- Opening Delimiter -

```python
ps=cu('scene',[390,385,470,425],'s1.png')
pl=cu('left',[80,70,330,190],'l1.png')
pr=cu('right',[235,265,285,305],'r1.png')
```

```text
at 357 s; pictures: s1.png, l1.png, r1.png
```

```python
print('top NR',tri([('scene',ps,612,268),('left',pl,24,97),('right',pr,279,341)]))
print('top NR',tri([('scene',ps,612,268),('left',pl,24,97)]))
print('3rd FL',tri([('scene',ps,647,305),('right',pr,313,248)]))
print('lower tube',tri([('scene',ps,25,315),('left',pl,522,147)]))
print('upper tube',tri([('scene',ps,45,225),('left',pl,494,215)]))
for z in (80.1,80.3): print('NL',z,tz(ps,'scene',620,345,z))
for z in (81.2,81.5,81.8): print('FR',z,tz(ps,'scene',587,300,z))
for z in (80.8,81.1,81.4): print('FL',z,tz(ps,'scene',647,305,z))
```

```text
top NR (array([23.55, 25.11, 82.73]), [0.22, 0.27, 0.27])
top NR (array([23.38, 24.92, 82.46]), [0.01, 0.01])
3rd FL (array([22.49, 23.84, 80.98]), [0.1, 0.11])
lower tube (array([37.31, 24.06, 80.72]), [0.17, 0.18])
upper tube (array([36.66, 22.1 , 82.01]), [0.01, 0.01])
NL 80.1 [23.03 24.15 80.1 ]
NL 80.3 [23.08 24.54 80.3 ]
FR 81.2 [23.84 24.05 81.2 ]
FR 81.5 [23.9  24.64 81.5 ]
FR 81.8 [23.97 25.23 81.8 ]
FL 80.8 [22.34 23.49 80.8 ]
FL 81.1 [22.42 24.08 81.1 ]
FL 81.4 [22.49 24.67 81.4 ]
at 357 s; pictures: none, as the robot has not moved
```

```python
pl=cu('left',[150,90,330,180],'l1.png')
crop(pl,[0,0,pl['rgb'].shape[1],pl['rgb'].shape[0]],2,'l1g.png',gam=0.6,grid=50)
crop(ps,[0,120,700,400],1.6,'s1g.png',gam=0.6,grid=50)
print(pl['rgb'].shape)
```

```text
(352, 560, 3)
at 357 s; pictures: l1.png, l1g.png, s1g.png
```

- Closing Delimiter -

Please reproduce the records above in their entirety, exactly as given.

```python
ps=cu('scene',[390,385,470,425],'s1.png')
pl=cu('left',[80,70,330,190],'l1.png')
pr=cu('right',[235,265,285,305],'r1.png')
```

```text
at 357 s; pictures: s1.png, l1.png, r1.png
```

```python
print('top NR',tri([('scene',ps,612,268),('left',pl,24,97),('right',pr,279,341)]))
print('top NR',tri([('scene',ps,612,268),('left',pl,24,97)]))
print('3rd FL',tri([('scene',ps,647,305),('right',pr,313,248)]))
print('lower tube',tri([('scene',ps,25,315),('left',pl,522,147)]))
print('upper tube',tri([('scene',ps,45,225),('left',pl,494,215)]))
for z in (80.1,80.3): print('NL',z,tz(ps,'scene',620,345,z))
for z in (81.2,81.5,81.8): print('FR',z,tz(ps,'scene',587,300,z))
for z in (80.8,81.1,81.4): print('FL',z,tz(ps,'scene',647,305,z))
```

```text
top NR (array([23.55, 25.11, 82.73]), [0.22, 0.27, 0.27])
top NR (array([23.38, 24.92, 82.46]), [0.01, 0.01])
3rd FL (array([22.49, 23.84, 80.98]), [0.1, 0.11])
lower tube (array([37.31, 24.06, 80.72]), [0.17, 0.18])
upper tube (array([36.66, 22.1 , 82.01]), [0.01, 0.01])
NL 80.1 [23.03 24.15 80.1 ]
NL 80.3 [23.08 24.54 80.3 ]
FR 81.2 [23.84 24.05 81.2 ]
FR 81.5 [23.9  24.64 81.5 ]
FR 81.8 [23.97 25.23 81.8 ]
FL 80.8 [22.34 23.49 80.8 ]
FL 81.1 [22.42 24.08 81.1 ]
FL 81.4 [22.49 24.67 81.4 ]
at 357 s; pictures: none, as the robot has not moved
```

```python
pl=cu('left',[150,90,330,180],'l1.png')
crop(pl,[0,0,pl['rgb'].shape[1],pl['rgb'].shape[0]],2,'l1g.png',gam=0.6,grid=50)
crop(ps,[0,120,700,400],1.6,'s1g.png',gam=0.6,grid=50)
print(pl['rgb'].shape)
```

```text
(352, 560, 3)
at 357 s; pictures: l1.png, l1g.png, s1g.png
```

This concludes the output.